Elle renforce les défenses immunitaires et aide l’organisme à mieux réagir face aux agressions extérieures, dont les allergènes.

L’huile essentielle d’estragon

Antispasmodique et anti-inflammatoire, elle est reconnue pour soulager l’asthme allergique et les manifestations respiratoires. En massage, appliquer 1 goutte diluée dans une huile végétale sur les ailes du nez, le thorax et le haut du dos, 2 à 3 fois par jour.
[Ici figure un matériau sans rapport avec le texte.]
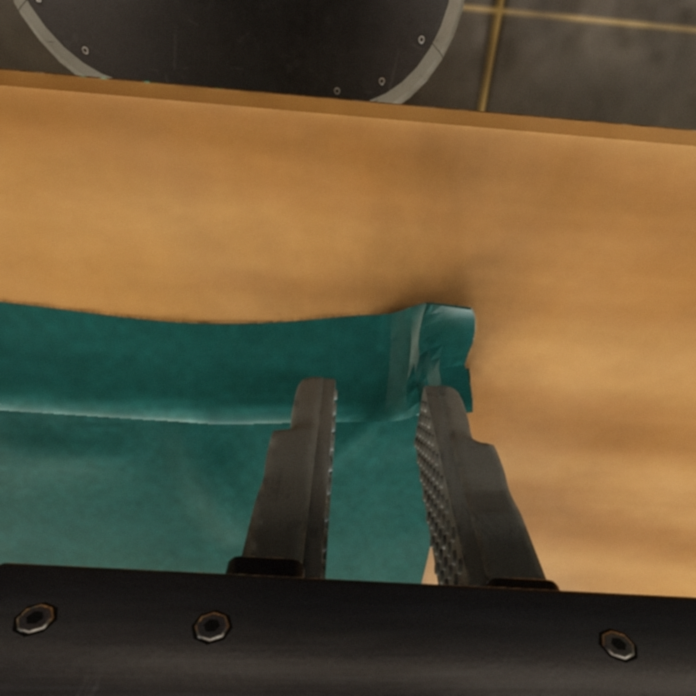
On peut également la respirer sur un mouchoir imprégné.

Approche globale : soutenir le terrain

Au-delà du traitement des symptômes, il est pertinent d’agir sur le terrain pour limiter l’hyperréactivité de l’organisme.
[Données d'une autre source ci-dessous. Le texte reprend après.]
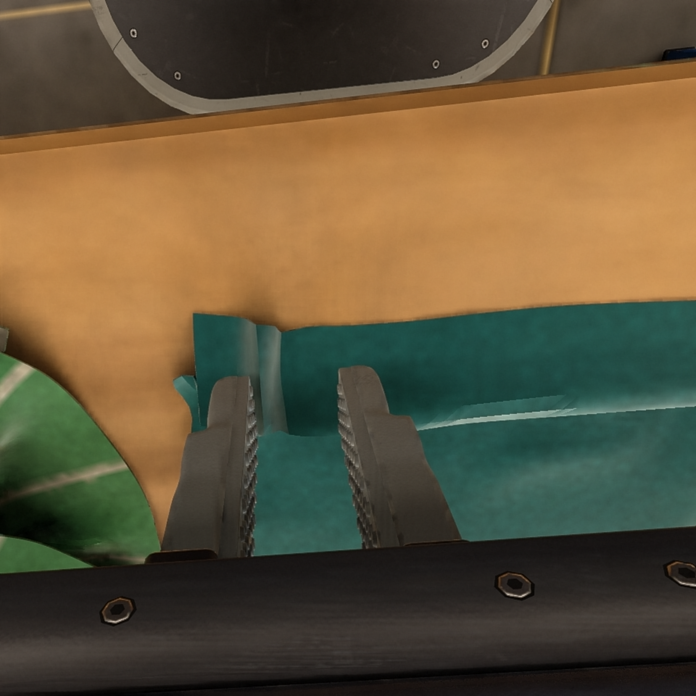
Quercétine phytosomiale : 200 mg/j et non phytosomiale : 1200 mg/j

Complément essentiel qui régule, petit à petit, le terrain allergique. Cette molécule est, de plus, antioxydante, nettoie les artères, antiinflammatoire, et augmente l’immunité vis-à-vis des virus. Peut être prise par cures de plusieurs mois 

Soutenir l’intestin

L’intestin joue un rôle majeur dans la régulation immunitaire. Une dysbiose (déséquilibre de la flore intestinale) ou une hyperperméabilité intestinale peuvent favoriser les réactions allergiques. Les probiotiques et une alimentation riche en fibres contribuent à restaurer l’équilibre.

La vitamine C

Antihistaminique naturel, elle soutient le système immunitaire particulièrement sollicité pendant la saison des allergies. On la trouve dans les agrumes, les kiwis, les poivrons et les fruits rouges, ou sous forme de compléments.

Les oméga-3, l’huile de Perilla

Leurs propriétés anti-inflammatoires aident à moduler la réponse immunitaire. On les trouve dans les poissons gras, les graines de lin et les noix.
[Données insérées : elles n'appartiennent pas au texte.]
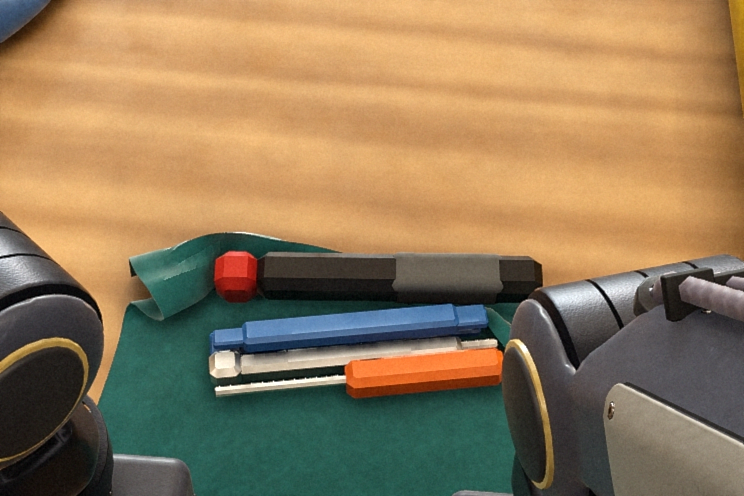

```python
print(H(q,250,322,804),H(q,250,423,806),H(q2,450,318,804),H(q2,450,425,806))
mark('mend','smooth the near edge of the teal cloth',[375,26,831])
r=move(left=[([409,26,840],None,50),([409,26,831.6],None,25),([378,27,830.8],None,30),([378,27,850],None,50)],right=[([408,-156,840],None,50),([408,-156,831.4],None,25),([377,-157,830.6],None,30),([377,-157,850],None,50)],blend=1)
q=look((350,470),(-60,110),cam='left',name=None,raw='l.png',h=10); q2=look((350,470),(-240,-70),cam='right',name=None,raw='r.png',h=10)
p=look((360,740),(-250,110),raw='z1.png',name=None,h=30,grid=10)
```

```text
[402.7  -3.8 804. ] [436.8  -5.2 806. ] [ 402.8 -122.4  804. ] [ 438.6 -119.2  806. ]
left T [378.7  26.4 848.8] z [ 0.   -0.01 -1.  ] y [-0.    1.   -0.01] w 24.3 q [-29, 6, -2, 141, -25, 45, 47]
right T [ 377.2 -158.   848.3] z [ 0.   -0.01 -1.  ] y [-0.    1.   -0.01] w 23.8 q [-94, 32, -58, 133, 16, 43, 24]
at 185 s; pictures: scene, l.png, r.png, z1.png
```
En résumé : quel remède pour quel symptôme ?

Prévention / terrain :

  • Homéopathie : Pollens, Poumon histamine
  • Gemmothérapie : Cassis
  • Phytothérapie : Ortie, Échinacée

Nez qui coule (irritant) :

  • Homéopathie : Allium cepa 9 CH
  • Gemmothérapie : Cassis
  • Phytothérapie : Plantain

Nez qui coule + sinusite :

  • Homéopathie : Kalium iodatum 9 CH
  • Gemmothérapie : Cassis
  • Phytothérapie : Sureau

Éternuements matinaux, nez bouché / qui coule :

  • Homéopathie : Nux vomica 9 CH
  • Gemmothérapie : Cassis
  • Phytothérapie : Ortie

Éternuements violents + prurit du palais :

  • Homéopathie : Sabadilla 9 CH
  • Gemmothérapie : Cassis
  • Phytothérapie : Ortie

Yeux irrités / conjonctivite :

  • Homéopathie : Euphrasia 9 CH
  • Gemmothérapie : Cassis
  • Phytothérapie : Euphraise

Asthme allergique léger :

  • Homéopathie : remède de fond du patient
  • Gemmothérapie : Viorne / Romarin
  • Phytothérapie : HE Estragon

En combinant ces approches selon vos symptômes dominants, vous disposez d’une belle palette pour traverser la saison des pollens plus sereinement. L’idéal reste de commencer le traitement de fond quelques semaines avant le début de la période à risque, puis d’ajuster les remèdes symptomatiques au fil des manifestations.

L’homéopathie, lorsqu’elle est utilisée de manière individualisée, permet non seulement de soulager, mais aussi de rééquilibrer en profondeur le terrain du patient.